While murmurs blaming the governor are getting louder, a leader of India’s largest confederation of bank officers has called for his resignation. D Thomas Franco, senior vice president, All India Bank Officers Confederation, which represents over 2.5 lakh bankers, believes that it is the RBI governor who should take moral responsibility for the crisis and the deaths of a dozen bankers.

While most people praise the revolutionary demonetization move by the government as a first decisive step to clean up black money, the RBI governor is facing the flak for the ill-preparedness prior to making the high-value currencies invalid. In the demonetized milieu, the governor seems to have lost the steam, despite the fact that most believe that it was more of a political decision, and that the idea never originated from the central bank. 
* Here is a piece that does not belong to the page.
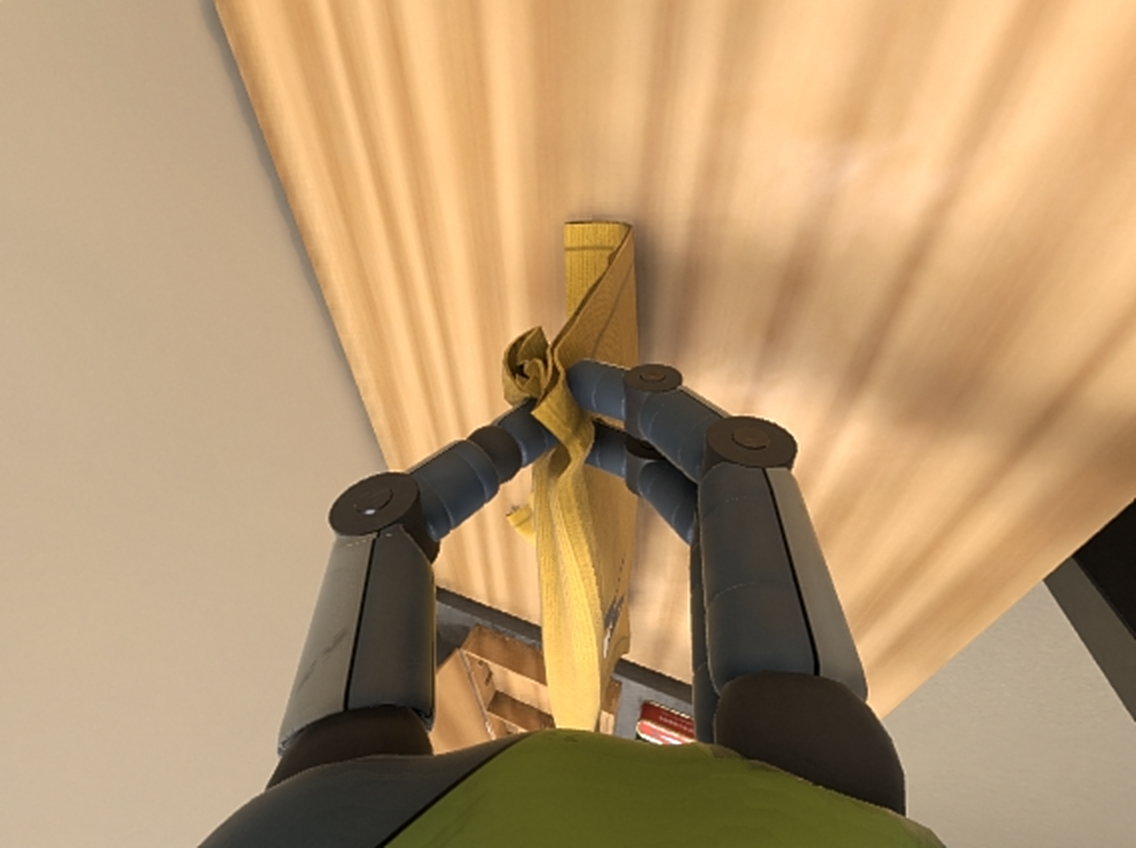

Rural and semi-urban markets, where district cooperative banks were banned from exchanging old currency notes, have come to a grinding halt, with legal cash transactions being the first casualty. Many believe that the governor has failed in his role by taking a crucial economic decision without planning, which has brought havoc to the nation’s economy and lives of the majority. 

The jury is still out on whether the sudden decision would bring in any huge windfall to the government. However, many argued that the government could have taken lessons from other countries and from its own demonetisation drive in 1978. They also blame RBI for bringing back all the soiled notes they were meant to be destroyed. Had there been a little planning, the central bank could have printed Rs 500 and Rs 100 notes instead of printing Rs 2,000 notes.

Will Patel be able to survive the storm? Or will he be a fall guy? Let’s keep a watch.